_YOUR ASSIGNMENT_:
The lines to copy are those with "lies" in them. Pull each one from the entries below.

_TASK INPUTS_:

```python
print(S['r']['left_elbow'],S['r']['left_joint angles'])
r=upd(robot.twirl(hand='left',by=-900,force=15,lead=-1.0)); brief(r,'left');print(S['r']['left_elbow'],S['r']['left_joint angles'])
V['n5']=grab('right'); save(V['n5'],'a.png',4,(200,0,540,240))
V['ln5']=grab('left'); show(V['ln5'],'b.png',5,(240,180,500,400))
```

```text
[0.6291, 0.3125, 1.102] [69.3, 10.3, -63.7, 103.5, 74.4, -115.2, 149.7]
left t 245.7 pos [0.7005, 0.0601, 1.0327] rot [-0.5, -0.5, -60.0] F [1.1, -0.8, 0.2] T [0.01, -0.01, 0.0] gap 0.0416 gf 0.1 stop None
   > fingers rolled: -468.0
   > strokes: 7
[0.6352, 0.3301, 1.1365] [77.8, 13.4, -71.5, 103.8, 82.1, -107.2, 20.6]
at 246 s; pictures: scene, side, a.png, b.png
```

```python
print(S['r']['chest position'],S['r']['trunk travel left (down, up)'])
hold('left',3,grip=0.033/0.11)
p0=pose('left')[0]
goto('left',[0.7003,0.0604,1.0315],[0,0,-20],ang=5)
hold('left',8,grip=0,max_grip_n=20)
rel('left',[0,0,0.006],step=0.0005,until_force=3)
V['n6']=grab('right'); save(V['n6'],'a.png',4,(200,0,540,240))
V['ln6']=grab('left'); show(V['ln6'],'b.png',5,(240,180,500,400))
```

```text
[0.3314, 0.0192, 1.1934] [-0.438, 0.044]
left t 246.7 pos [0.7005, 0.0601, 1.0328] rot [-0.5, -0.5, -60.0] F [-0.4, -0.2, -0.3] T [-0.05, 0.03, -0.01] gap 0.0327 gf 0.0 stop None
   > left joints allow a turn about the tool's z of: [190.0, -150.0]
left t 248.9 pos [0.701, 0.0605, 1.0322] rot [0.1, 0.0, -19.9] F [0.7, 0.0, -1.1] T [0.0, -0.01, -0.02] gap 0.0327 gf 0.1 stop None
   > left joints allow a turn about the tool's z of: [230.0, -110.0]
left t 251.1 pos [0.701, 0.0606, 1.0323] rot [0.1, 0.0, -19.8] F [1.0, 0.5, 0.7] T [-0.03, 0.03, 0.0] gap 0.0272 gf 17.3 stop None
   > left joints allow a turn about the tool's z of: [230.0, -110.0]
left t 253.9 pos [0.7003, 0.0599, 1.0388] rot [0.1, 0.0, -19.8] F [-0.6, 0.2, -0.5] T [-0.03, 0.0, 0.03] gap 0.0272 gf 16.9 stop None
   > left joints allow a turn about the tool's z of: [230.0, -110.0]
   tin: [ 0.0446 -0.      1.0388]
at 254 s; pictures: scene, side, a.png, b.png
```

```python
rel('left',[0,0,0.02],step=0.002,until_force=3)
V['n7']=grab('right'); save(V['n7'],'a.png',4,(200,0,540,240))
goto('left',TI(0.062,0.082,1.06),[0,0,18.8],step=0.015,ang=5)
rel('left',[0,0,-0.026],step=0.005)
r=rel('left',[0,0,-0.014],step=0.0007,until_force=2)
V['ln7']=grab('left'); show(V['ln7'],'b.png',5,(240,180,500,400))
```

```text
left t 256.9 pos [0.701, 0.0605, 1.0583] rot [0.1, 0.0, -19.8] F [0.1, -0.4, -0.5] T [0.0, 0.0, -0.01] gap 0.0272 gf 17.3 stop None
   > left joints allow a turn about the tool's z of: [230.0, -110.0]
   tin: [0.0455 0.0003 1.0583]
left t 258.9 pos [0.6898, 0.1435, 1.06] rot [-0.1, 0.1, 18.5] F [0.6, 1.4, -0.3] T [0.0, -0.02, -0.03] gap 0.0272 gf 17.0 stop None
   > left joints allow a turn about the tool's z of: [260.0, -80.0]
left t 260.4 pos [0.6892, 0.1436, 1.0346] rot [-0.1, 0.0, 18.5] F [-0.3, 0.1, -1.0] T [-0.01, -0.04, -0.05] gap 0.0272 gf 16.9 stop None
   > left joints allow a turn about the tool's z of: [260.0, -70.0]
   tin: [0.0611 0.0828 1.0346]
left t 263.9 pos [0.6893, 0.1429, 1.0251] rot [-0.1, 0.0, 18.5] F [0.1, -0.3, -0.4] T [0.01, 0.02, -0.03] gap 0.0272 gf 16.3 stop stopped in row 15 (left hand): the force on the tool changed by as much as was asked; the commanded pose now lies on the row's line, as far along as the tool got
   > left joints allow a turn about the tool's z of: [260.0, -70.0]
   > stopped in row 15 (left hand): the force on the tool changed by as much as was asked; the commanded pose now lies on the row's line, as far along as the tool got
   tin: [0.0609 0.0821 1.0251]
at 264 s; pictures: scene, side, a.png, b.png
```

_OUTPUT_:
left t 263.9 pos [0.6893, 0.1429, 1.0251] rot [-0.1, 0.0, 18.5] F [0.1, -0.3, -0.4] T [0.01, 0.02, -0.03] gap 0.0272 gf 16.3 stop stopped in row 15 (left hand): the force on the tool changed by as much as was asked; the commanded pose now lies on the row's line, as far along as the tool got
   > stopped in row 15 (left hand): the force on the tool changed by as much as was asked; the commanded pose now lies on the row's line, as far along as the tool got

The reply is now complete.